Borrell war bereits am Samstag in der Ukraine eingetroffen. Bei einem Besuch in der Schwarzmeer-Stadt Odessa sicherte er dem Land den anhaltenden Beistand Europas im Kampf gegen Russland zur “Wiederherstellung seiner territorialen Integrität” zu, auf politischer, wirtschaftlicher und diplomatischer Ebene. Den Sonntag hatte er schon in Kiew verbracht. Auf Twitter (X) schrieb der EU-Außenbeauftragte, die Minister würden in Kiew seinen Vorschlag, der Ukraine längerfristige Finanzierungszusagen für Militärhilfe zu machen und mit EU-Geld auch die Lieferung moderner Kampfjets und Raketen zu unterstützen, erörtern. Borrell strebt an, zwischen 2024 und Ende 2027 jährlich fünf Milliarden Euro dafür zu mobilisieren. Beschlüsse sind in Kiew allerdings nicht zu erwarten, zumal es sich um ein informelles Treffen handelt.

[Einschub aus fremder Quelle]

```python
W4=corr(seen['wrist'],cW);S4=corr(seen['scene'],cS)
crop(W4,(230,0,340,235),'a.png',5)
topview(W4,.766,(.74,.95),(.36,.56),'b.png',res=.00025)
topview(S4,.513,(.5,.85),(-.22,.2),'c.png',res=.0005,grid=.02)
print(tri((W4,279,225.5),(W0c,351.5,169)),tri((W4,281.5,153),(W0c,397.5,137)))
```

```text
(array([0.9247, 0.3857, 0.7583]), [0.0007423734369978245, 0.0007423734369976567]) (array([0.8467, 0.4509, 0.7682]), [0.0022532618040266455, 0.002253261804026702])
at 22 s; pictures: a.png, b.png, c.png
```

Auch für Schallenberg ist es an der Zeit, die Unterstützung für die Ukraine in eine “langfristige Zusammenarbeit” umzuwandeln, insbesondere zur Stärkung der ukrainischen Justiz und der Korruptionsbekämpfung. “Korruption ist Gift für jede Investition in den Wiederaufbau der Ukraine”, sagte der ÖVP-Politiker mit Blick auf die zig milliardenschwere Finanzhilfe aus Europa für Kiew und die Investitionen von rund 600 österreichischen Unternehmen, die in der Ukraine präsent sind.

Die Ukraine erhielt nach Kriegsbeginn den Status eines EU-Beitrittskandidaten. Damit die Beitrittsverhandlungen beginnen können, muss Kiew aber noch mehrere Punkte erfüllen. Im Kandidatenstatus sieht Schallenberg einen “langfristigen Hebel” zu Schaffung eines vollwertigen Rechtsstaats in der Ukraine.

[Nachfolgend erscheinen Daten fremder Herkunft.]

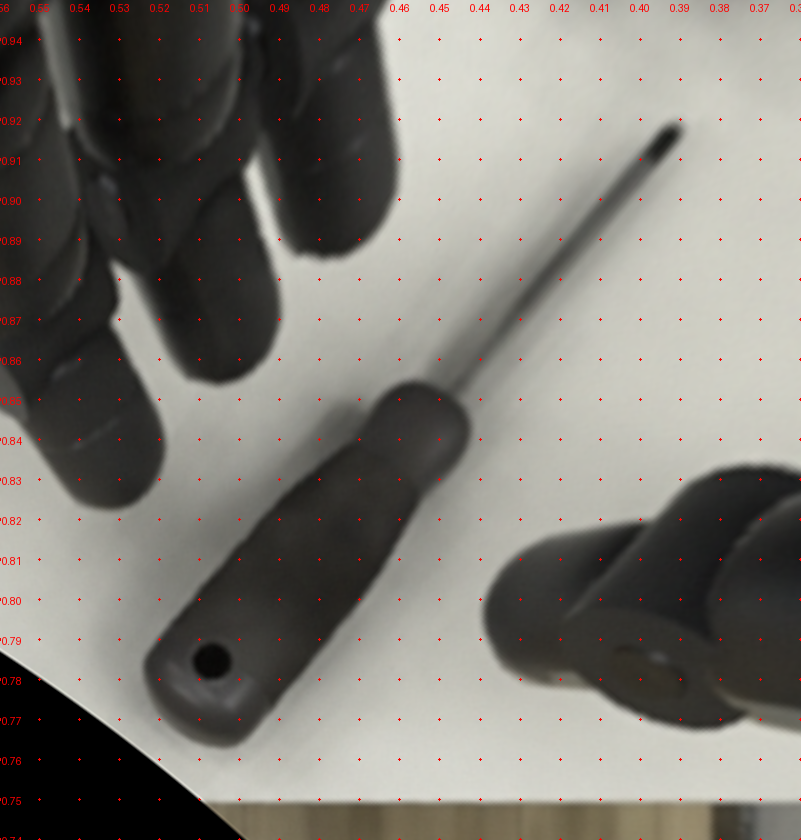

Mehrere der 27 Außenminister kamen nicht nach Kiew, darunter jene aus Ungarn und aus Polen. Der ungarische Außenminister Péter Szijjártó hatte sogleich abgesagt. Ungarn hat durchaus Vorbehalte gegen die Russland/Ukraine-Politik der EU. Der polnische Chefdiplomat Zbigniew Rau ist dem Vernehmen nach an Corona erkrankt. Auch er ließ sich vertreten. Die Unterstützung für die Ukraine in ihrer bisherigen Form war zuletzt im polnischen Wahlkampf von der Regierung der national-konservativen PiS-Partei infrage gestellt worden.

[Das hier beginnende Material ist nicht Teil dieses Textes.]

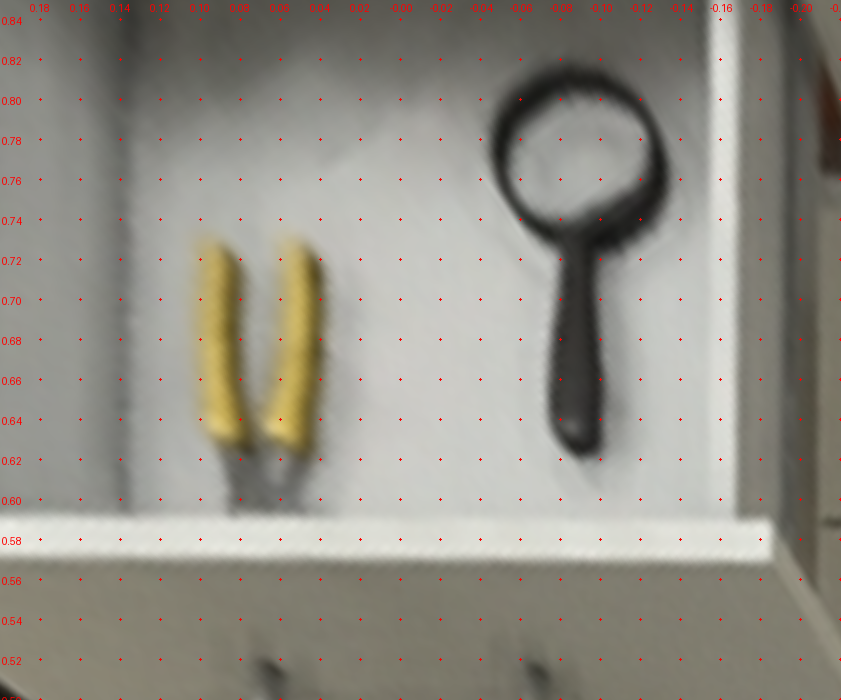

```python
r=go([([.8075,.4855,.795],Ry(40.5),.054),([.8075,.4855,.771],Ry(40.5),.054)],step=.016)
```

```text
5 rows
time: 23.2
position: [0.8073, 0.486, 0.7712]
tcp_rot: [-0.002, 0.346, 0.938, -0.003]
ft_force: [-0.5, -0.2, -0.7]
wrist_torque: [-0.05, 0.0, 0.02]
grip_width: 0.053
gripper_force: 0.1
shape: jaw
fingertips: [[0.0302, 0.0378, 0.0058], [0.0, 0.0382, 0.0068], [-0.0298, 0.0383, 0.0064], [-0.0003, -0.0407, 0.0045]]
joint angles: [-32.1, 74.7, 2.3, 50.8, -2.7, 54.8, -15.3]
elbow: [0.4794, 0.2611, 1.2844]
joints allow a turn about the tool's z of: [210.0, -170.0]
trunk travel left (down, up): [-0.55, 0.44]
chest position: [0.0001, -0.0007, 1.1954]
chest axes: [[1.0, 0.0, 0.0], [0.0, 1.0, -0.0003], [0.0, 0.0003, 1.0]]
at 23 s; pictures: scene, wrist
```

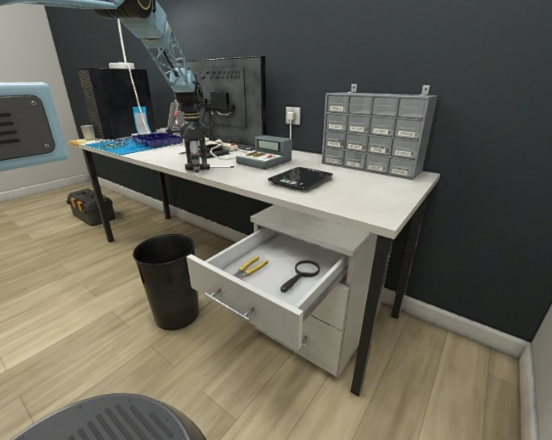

Thema in Kiew war auch der Wahlsieg von Robert Fico bei der Parlamentswahl in der Slowakei am Wochenende. Fico hatte im Wahlkampf angekündigt, der Ukraine keine militärische Hilfe mehr zu leisten, sollte er an die Regierung kommen. Noch am Montag sollte Fico in Bratislava den Auftrag zur Bildung einer Regierung bekommen. Es ist aber noch unklar, ob er die nötigen Koalitionspartner findet. Kuleba meinte, es sei noch zu früh zu sagen, wohin das slowakische Wahlergebnis mündet.

Auch die Kompromisseinigung zwischen Republikanern und Demokraten im US-Kongress über einen Übergangshaushalt beschäftigte die EU-Minister. Das Budgetprovisorium enthält keine weitere Unterstützung für Ukraine. Der dänische Außenminister Lars Lökke Rasmussen wertete die Vorgänge in den USA als Anlass für Europa, “noch mehr für die Ukraine zu tun”, auch “um das starke transatlantische Signal zu senden, dass wir für das, was auf unserem Boden passiert, Verantwortung übernehmen”. Zugleich verwies er auf die Aussagen von US-Präsident Joe Biden, wonach Washington nicht aufhören werde, die Ukraine zu unterstützen.

Schallenberg analysierte die gegenwärtige Lage im Krieg folgendermaßen: “Wir befinden uns mitten in einem Abnützungskrieg, wir stehen vor dem zweiten Kriegswinter”. Russland greife nun wieder gezielt die ukrainischen Energieversorgungssysteme an – es herrsche täglich “Terror aus der Luft über das gesamte Staatsgebiet”.

Scharfe Kritik an dem Kiewer Treffen kam am Montag von der FPÖ. Deren Europasprecherin Petra Steger nannte die Zusammenkunft in einer Aussendung eine “historische Dummheit”. Zudem äußerte die freiheitliche Nationalratsabgeordnete Bedenken, dass Österreich als neutrales Land “an dieser Sondersitzung in der Ukraine teilnimmt”.